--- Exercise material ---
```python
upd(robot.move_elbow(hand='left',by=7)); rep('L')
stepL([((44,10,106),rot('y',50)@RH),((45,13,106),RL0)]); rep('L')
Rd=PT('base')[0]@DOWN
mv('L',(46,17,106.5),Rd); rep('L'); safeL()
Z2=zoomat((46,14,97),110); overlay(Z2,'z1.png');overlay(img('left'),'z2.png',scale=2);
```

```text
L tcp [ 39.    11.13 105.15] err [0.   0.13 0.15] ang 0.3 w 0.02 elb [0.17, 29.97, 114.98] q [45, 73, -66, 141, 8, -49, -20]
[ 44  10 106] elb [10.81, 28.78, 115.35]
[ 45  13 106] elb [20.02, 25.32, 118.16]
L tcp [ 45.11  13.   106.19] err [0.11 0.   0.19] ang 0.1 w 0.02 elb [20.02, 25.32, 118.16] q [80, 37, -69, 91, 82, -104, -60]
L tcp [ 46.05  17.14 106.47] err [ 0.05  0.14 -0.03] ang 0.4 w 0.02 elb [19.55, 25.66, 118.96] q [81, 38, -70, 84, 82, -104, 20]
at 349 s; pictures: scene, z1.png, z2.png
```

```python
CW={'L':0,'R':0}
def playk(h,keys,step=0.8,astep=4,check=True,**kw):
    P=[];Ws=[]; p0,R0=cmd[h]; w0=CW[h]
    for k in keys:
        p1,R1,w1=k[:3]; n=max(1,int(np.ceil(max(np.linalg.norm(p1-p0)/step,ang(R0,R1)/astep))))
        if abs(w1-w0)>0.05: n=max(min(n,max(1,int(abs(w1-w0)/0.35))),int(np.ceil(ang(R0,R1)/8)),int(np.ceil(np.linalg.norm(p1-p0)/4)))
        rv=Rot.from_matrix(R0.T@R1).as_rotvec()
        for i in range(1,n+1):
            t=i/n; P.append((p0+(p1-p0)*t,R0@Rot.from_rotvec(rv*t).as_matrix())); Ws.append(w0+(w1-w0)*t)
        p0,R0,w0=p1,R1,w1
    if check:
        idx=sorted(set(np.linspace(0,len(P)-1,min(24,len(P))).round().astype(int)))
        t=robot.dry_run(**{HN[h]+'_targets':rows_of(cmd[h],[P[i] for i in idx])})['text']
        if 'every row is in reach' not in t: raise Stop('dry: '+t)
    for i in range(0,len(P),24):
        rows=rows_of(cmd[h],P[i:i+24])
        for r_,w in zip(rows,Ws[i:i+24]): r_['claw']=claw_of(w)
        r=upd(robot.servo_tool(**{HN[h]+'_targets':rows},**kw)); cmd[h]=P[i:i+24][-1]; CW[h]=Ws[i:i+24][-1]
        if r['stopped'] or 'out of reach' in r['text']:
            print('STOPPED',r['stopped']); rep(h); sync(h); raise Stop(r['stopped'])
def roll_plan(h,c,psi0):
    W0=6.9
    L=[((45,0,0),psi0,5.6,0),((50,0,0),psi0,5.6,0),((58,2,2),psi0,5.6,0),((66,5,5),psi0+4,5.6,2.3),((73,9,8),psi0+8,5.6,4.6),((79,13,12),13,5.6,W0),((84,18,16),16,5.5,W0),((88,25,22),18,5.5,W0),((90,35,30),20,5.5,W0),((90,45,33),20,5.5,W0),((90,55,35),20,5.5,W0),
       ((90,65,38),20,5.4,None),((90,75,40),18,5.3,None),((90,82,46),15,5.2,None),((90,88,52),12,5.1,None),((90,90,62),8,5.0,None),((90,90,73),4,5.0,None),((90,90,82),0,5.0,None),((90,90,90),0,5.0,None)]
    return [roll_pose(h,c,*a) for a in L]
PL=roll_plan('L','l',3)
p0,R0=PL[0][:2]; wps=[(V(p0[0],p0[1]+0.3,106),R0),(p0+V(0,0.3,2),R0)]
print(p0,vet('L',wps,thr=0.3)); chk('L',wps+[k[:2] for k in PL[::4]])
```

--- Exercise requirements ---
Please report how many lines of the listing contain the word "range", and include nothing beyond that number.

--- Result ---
2